New and updated features of this title

  • NEW: Chapters in this edition feature expanded coverage of probabilistic programming (Ch. 15); multiagent decision making (Ch. 18 with Michael Wooldridge); deep learning (Ch. 21 with Ian Goodfellow); and deep learning for natural language processing (Ch. 24 with Jacob Devlin and Mei-Wing Chang).
  • UPDATED: Definition of AI systems is generalized to assume that the intelligent agent may be uncertain about the true objectives of the human(s) on whose behalf it operates.
  • UPDATED: Machine learning coverage. Robotics material is significantly enhanced to include robots that interact with humans and the application of reinforcement learning to robotics.
  • NEW: Sections address topics such as causality (by Judea Pearl); Monte Carlo search for games and robotics; transfer learning for deep learning in general and for natural language; privacy; fairness; the future of work; and safe AI.
  • NEW: Recent advances in AI applications receive extensive coverage.
  • UPDATED: Coverage of the impact of deep learning methods on the fields of computer vision, natural language understanding, and speech recognition.
  1. Introduction
  2. Intelligent Agents
  3. Solving Problems by Searching
  4. Search in Complex Environments
  5. Adversarial Search and Games
  6. Constraint Satisfaction Problems
  7. Logical Agents
  8. First-Order Logic
  9. Inference in First-Order Logic
  10. Knowledge Representation
  11. Automated Planning
  12. Quantifying Uncertainty
  13. Probabilistic Reasoning
  14. Probabilistic Reasoning over Time
  15. Probabilistic Programming
  16. Making Simple Decisions
  17. Making Complex Decisions
  18. Multiagent Decision Making
  19. Learning from Examples
  20. Learning Probabilistic Models
  21. Deep Learning
  22. Reinforcement Learning
  23. Natural Language Processing
  24. Deep Learning for Natural Language Processing
  25. Robotics
  26. Philosophy and Ethics of AI
  27. The Future of AI

About our authors

Stuart Russell was born in 1962 in Portsmouth, England.

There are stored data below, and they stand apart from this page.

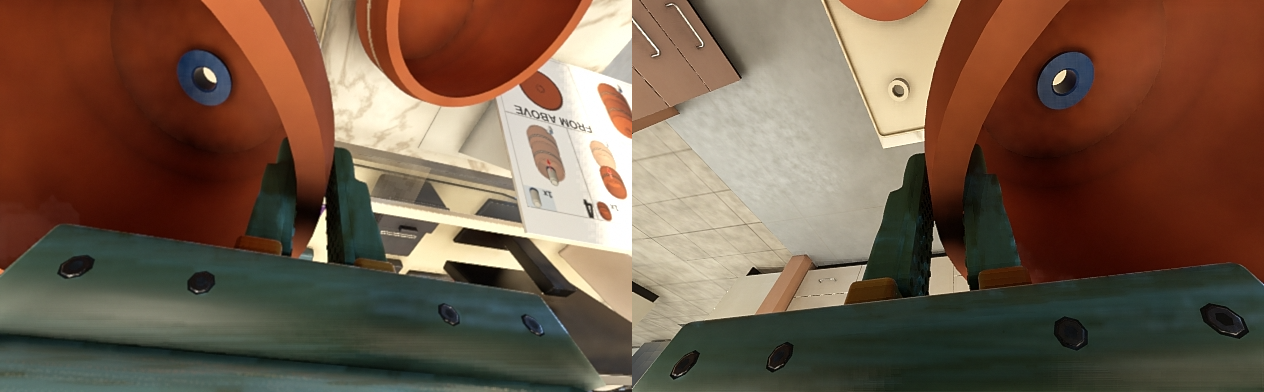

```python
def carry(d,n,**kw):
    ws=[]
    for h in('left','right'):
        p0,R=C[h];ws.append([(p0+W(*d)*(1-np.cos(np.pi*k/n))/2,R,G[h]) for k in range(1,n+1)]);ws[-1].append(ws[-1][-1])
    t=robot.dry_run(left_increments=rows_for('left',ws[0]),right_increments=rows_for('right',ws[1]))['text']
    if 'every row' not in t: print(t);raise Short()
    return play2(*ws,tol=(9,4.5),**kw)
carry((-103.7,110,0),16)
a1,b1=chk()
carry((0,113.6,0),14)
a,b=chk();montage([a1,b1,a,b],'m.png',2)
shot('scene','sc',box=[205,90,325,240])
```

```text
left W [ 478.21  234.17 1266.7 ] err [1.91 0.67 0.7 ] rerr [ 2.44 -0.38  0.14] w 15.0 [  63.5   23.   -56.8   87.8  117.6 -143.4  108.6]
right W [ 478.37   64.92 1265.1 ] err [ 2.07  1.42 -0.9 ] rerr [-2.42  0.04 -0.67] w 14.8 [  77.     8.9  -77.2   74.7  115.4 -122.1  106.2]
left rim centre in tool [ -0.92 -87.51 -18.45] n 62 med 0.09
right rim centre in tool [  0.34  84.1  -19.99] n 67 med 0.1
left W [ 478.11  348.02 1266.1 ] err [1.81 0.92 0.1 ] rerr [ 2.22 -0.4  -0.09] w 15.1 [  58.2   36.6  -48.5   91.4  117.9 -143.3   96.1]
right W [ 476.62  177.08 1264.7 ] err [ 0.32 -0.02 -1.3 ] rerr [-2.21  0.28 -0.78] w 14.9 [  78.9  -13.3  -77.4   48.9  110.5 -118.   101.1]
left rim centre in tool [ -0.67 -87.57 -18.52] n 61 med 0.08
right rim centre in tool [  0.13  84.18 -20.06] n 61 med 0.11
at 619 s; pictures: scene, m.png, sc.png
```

He received his B.A. with first-class honours in physics from Oxford University in 1982, and his Ph.D. in computer science from Stanford in 1986. He then joined the faculty of the University of California at Berkeley, where he is a professor and former chair of computer science, director of the Center for Human-Compatible AI, and holder of the Smith–Zadeh Chair in Engineering. In 1990, he received the Presidential Young Investigator Award of the National Science Foundation, and in 1995 he was co-winner of the Computers and Thought Award. He is a Fellow of the American Association for Artificial Intelligence, the Association for Computing Machinery, and the American Association for the Advancement of Science, and Honorary Fellow of Wadham College, Oxford, and an Andrew Carnegie Fellow. He held the Chaire Blaise Pascal in Paris from 2012 to 2014. He has published over 300 papers on a wide range of topics in artificial intelligence. His other books include: The Use of Knowledge in Analogy and Induction, Do the Right Thing: Studies in Limited Rationality (with Eric Wefald), and Human Compatible: Artificial Intelligence and the Problem of Control.

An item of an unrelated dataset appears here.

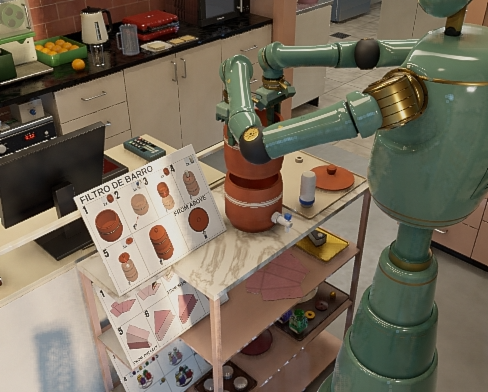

Peter Norvig is currently Director of Research at Google, Inc., and was the director responsible for the core Web search algorithms from 2002 to 2005. He is a Fellow of the American Association for Artificial Intelligence and the Association for Computing Machinery. Previously, he was head of the Computational Sciences Division at NASA Ames Research Center, where he oversaw NASA's research and development in artificial intelligence and robotics, and chief scientist at Junglee, where he helped develop one of the first Internet information extraction services. He received a B.S. in applied mathematics from Brown University and a Ph.D. in computer science from the University of California at Berkeley. He received the Distinguished Alumni and Engineering Innovation awards from Berkeley and the Exceptional Achievement Medal from NASA. He has been a professor at the University of Southern California and a research faculty member at Berkeley. His other books are: Paradigms of AI Programming: Case Studies in Common Lisp, Verbmobil: A Translation System for Face-to-Face Dialog, and Intelligent Help Systems for UNIX.

The two authors shared the inaugural AAAI/EAAI Outstanding Educator award in 2016.